Ульяна не шевелилась, словно заколдованная, с окаме–певшим липом, и молчала. Потом как будто просыпалась и вспыхивала от улыбки. Сразу она менялась — молодела, глаза яснели и голос сердечно вздрагивал.
— Ничего мне не надо. Я сама себе хозяйка. А живу в чужой семье по своей воле — себе на утешение.
Помню один из таких вечеров, когда она, словно в бреду, рассказывала:
— Мужа нет у меня.., и детей нет… обездолили меня… Муж без вести пропал, а детей бог похитил. Ограбили меня. Сама знаешь, Настя, терзали меня в семье — и работищей и побоями… Как раба, ублажала и свёкра, и свекровь, и золовок, и деверьёв… Места живого не осталось, душу распинали. Родила себе на утешение двоих робёнков — и те сгибли без материнского глаза: у одного пряслом голову раскололо, а другой в горячке сгорел. Пометался, помучился, покричал без памяти: «Мамынька! Мамынька!..» И угас. Мне бы побыть около него, сердцем своим исцелить, а меня туда–сюда туркают: баню топи, свёкра со свекровью парь, золовку причеши да обряди, да корову подои, да холсты бели, да хлебы затевай… А муж — бродяга, по чужой стороне мыкается. За какие грехи господь наказанье на меня наложил? Чем я богородицу прогневала? Стала я сама не своя, весь свет вихрем закружился. Закричала истошно и не помню, как со своей горы сбежала да через речку на ту сторону помчалась. Очнулась у колодца и диву даюсь: чего это я в колодец‑то гляжу да наплакаться не могу? И не я плачу, а лицо моё там скорбит. И не надивуюсь, Настя, — словно не плачу, а глядит на меня матушка покойница, стонет и за душу хватает: «Не убивайся, цвет мой гречишный! Душеньку свою не терзай! Горе‑то тебя не убило, силы‑то оно не вымотало, а очистило от чёрных помыслов. Не держи нож да топор за пазухой, а долю свою из юдоли на яр–свет вызволи. Будет тебе тосковать‑то! Ты — баба самосильная: сама своей судьбой распоряжайся, сама дорожку себе проложи к солнышку. Я тоже во младости под гнётом жила, а себя не потеряла — в жертву себя карачуну не отдала. Не витязь меня спас, а человека в себе почуяла. А коли человек‑то взбунтуется, нет ему удержу:! ничего он не боится — ни ужастей, ни напастей…» Очухалась я, оглянулась, а передо мной — Паруша. И не то чтобы приголубила аль поплакала со мной, а коромыслом по земле стучит и гневается. С той минуты, Настя, я другая стала, словно она живой водой меня обмыла.
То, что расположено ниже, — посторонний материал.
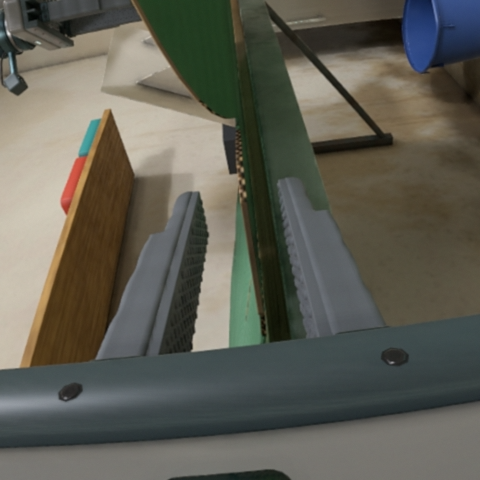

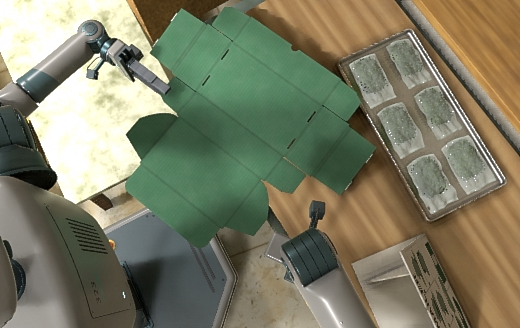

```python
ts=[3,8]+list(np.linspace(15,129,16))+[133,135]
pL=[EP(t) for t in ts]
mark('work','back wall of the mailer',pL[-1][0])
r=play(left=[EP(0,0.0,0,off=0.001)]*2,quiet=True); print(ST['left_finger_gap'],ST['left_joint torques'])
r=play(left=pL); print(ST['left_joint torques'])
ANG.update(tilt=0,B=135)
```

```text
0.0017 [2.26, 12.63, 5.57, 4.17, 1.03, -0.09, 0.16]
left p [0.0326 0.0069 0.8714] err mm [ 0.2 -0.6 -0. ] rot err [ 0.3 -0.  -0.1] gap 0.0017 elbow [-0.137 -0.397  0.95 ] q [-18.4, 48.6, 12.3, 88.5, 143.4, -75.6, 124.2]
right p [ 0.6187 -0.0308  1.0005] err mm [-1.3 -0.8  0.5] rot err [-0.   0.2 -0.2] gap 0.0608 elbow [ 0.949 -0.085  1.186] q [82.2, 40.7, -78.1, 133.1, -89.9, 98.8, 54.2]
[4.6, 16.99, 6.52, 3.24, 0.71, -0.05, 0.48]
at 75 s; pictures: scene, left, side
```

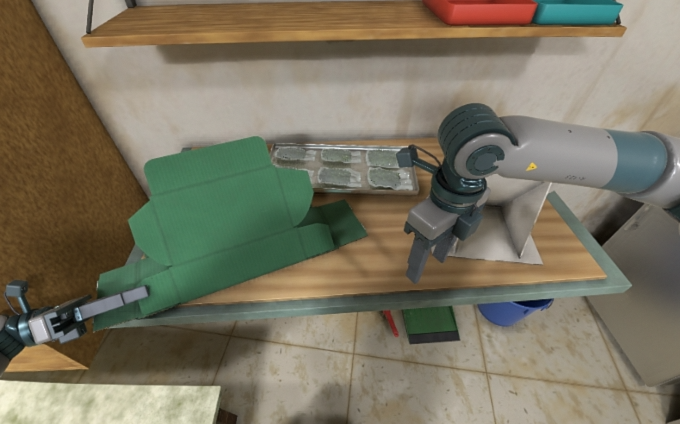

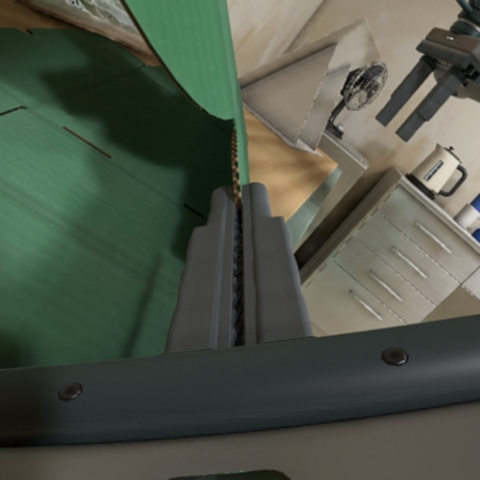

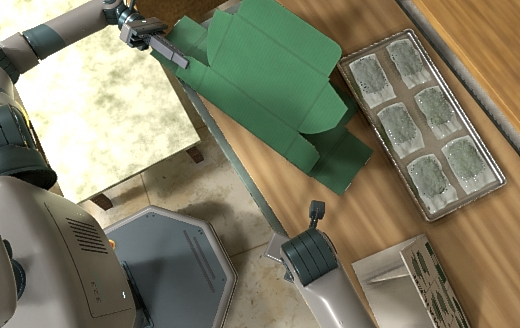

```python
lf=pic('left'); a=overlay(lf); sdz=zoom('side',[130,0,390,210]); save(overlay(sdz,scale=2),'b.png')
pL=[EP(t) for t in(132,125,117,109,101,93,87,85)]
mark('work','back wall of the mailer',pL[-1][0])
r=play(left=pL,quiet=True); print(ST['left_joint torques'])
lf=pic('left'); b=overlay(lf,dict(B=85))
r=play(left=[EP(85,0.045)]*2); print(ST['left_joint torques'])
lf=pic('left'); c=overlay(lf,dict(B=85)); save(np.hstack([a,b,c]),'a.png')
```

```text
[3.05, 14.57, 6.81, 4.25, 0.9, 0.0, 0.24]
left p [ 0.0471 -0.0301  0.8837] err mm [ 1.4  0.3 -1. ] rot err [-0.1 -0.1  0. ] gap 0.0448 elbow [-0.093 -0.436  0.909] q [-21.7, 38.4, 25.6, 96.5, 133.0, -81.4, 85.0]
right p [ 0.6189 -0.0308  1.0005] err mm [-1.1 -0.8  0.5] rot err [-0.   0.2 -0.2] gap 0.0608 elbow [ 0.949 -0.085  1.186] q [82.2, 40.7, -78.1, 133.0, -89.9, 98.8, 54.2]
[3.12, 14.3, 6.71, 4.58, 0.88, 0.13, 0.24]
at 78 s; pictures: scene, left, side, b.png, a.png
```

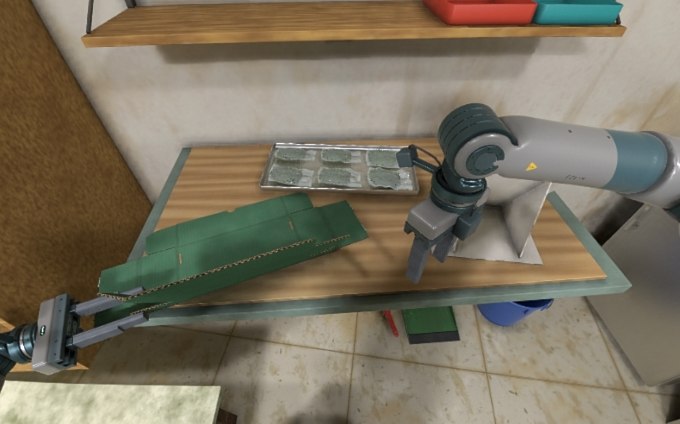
Она и пугала меня своей затаённой мстительной страстью, которая кипела у неё в глазах и опаляла её лицо в минуты странного оцепенения, и в то же время привлекала к себе улыбкой, которая сглаживала морщины на её лице. Мать обнимала её и торопливо говорила заветные песенные слова:
— Уедем, Улинька, улетим, как на облачках. Вырвемся из этой берлоги, из загона этого. А там — воля да содружье. Ты и без пачпорта проживёшь. Был бы ум, да сила, да смелость — а пачпорт на лету поймать можно.
Так мечтали они об отъезде каждый вечер, а после ухода Ульяны мать выкладывала из сундука бельишко, одежонку, холсты и зашивала их в дерюгу. Потом что‑то шила и напевала песенки без слов.